Filme ecoa Hitchcock, mas fica aquém das expectativas

TIAGO DA MATA MACHADO
CRÍTICO DA FOLHA

Se a nouvelle vague francesa é considerada uma geração de "cinefilhos" é porque teve, mais do que qualquer outra, a consciência histórica necessária para se ver numa filiação e escolher a sua própria genealogia na história do cinema.
Para os jovens cinéfilos da Cinemateca de Henri Langlois, não se tratava apenas de seguir a norma de uma geração que trocava, em peso, os conselhos paternos pelos atos dos heróis das telas. Aqueles precoces especialistas estabeleceram verdadeiros cânones ao se projetarem numa nova família, a do "realismo espiritual" do cinema, gesto que ganhou, na história pessoal de François Truffaut, conotações psicológicas.
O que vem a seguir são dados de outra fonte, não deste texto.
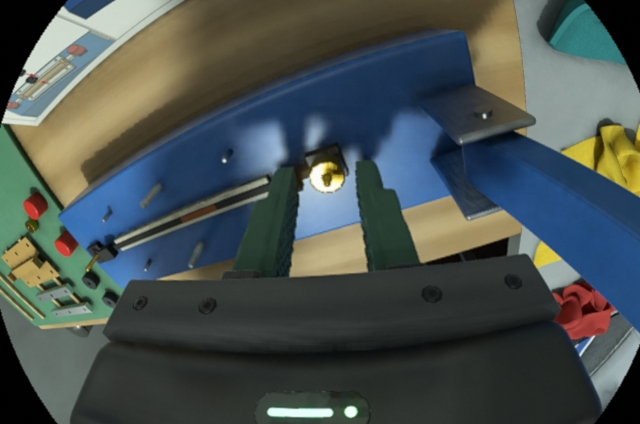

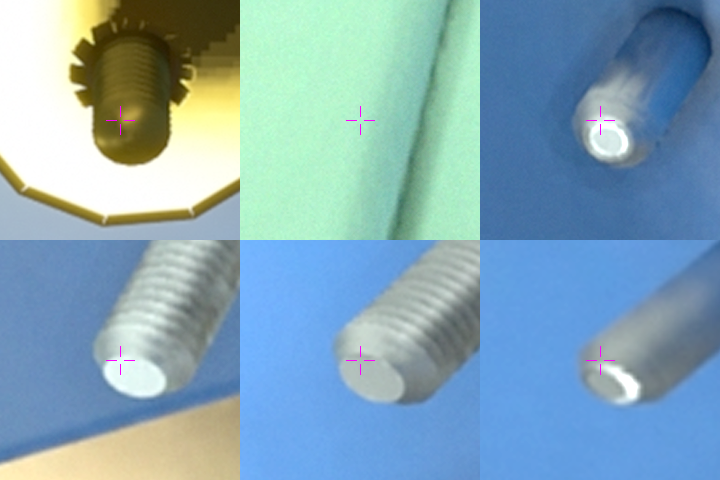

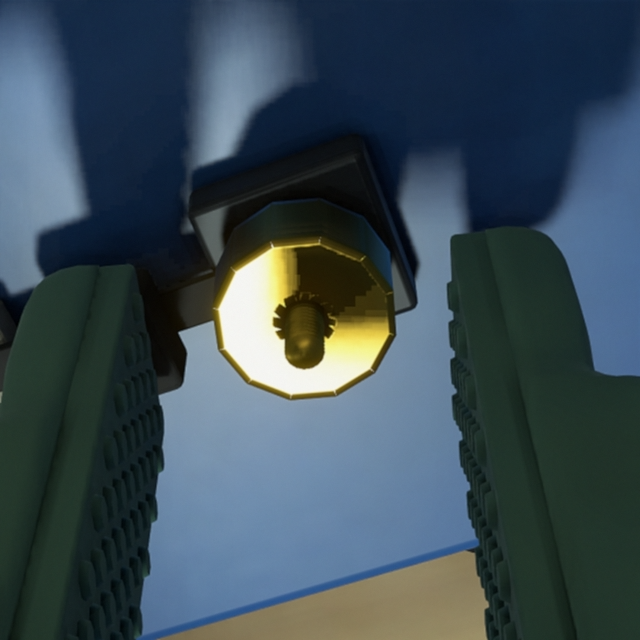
Criança bastarda, enjeitada pela família e precocemente emancipada, como os mais clássicos personagens bastardos da literatura francesa, Truffaut, mais do que qualquer outro confrade da revista "Cahiers du Cinéma", fez da "política dos autores", o movimento crítico que alçou a geração nouvelle vague ao poder, uma "política do pai". Jean Renoir, Roberto Rossellini, Max Ophüls, Alfred Hitchcock, a cada entrevista que o jovem Truffaut fazia para a revista, uma nova conquista, uma nova adoção. Como não invejar a sua "cinefamília"?
Foi em plena "fase Hitchcock" que Truffaut realizou "A Noiva estava de Preto" (1967). A única obra-prima dessa fase, iniciada por "Um só Pecado" (1964), seria o livro "Hitchcock/Truffaut - Entrevistas", editado pela primeira vez em 1966 e ampliado mais tarde. Sempre em contato com o mestre nesse período, Truffaut realizou filmes que são os de um discípulo esforçado e escrupuloso, mas limitado.
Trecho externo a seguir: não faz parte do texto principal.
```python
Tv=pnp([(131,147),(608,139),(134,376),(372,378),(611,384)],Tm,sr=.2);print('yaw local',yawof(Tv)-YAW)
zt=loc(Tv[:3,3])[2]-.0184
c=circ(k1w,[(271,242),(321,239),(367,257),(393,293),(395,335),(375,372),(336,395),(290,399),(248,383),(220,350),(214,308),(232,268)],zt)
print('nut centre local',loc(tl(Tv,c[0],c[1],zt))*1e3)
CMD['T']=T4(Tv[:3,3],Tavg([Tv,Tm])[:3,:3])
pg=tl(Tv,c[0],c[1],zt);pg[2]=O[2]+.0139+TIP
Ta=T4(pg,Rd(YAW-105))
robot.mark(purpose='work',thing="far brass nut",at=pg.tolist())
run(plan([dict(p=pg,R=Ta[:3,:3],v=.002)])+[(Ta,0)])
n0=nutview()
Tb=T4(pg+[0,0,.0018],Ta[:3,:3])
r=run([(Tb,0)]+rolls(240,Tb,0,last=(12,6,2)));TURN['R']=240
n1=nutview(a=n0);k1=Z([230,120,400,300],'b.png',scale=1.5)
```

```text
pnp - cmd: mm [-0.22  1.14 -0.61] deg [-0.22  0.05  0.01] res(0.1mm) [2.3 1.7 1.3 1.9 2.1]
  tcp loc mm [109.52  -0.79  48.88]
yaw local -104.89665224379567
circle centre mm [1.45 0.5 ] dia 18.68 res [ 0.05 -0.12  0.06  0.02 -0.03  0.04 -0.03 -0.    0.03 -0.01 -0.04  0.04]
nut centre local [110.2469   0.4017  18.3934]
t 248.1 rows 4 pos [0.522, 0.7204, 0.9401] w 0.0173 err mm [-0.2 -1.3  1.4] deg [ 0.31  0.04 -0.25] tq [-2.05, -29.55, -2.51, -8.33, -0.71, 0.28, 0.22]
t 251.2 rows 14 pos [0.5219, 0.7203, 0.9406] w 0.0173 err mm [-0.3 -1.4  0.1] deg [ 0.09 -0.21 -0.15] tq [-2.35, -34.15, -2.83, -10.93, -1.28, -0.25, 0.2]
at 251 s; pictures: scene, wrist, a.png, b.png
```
O clima hitchcockiano de "A Noiva Estava de Preto" vem, sobretudo, da trilha de Bernard Herrmann, o grande comparsa de Hitchcock, cheia de acordes de "Um Corpo que Cai".
Mas, ao reduzir o seu enredo à ação obsessiva de uma matadora sem culpas, à vingança em cinco atos de sua heroína, uma viúva negra (Jeanne Moreau) decidida a matar os responsáveis pela morte do marido, Truffaut revela-se muito aquém de Hitchcock.
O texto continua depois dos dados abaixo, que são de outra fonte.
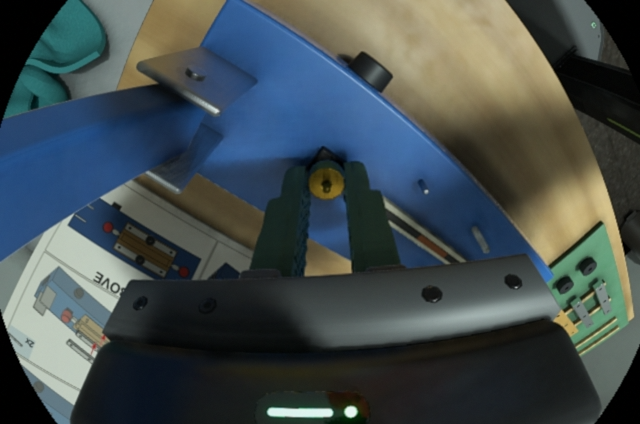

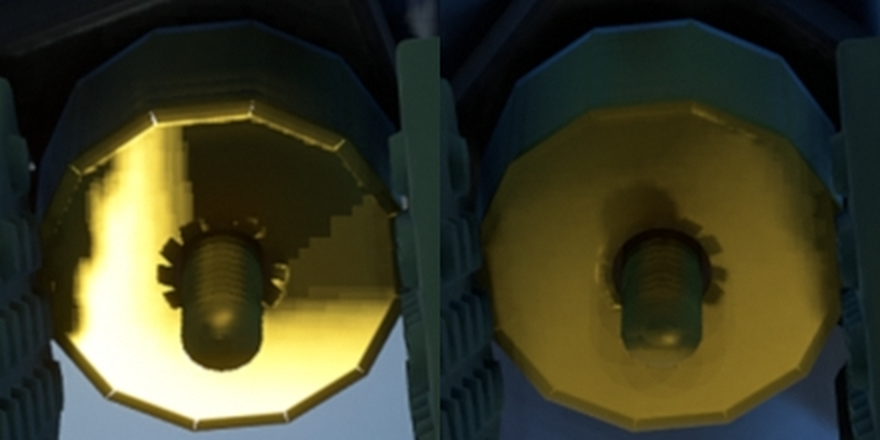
Enquanto nas grandes obras do mestre a tendência monológica do cinema clássico é transcendida em favor de uma lógica de relações, de um universo mais dialógico em que a moeda de troca é sempre a culpa, na obra do discípulo retornamos à monologia sem nuances do thriller clássico.
Outro problema é a fotografia. Durante as filmagens, Truffaut se desentendeu com Raoul Coutard, o célebre diretor de fotografia de Godard, cujo vício (godardiano) de usar pouca luz não agradava ao cineasta. Este, no entanto, acabou arrependido: o excesso de luz e sol da fotografia prejudicou o clima de mistério da história. Ainda mais se considerarmos que se trata da adaptação de um romance de William Irish, o mais sombrio dos escritores da série "noire", a célebre série de livros policiais que o jovem Truffaut leu, por iniciativa do "pai de ocasião" Jean Genet, quando estava preso.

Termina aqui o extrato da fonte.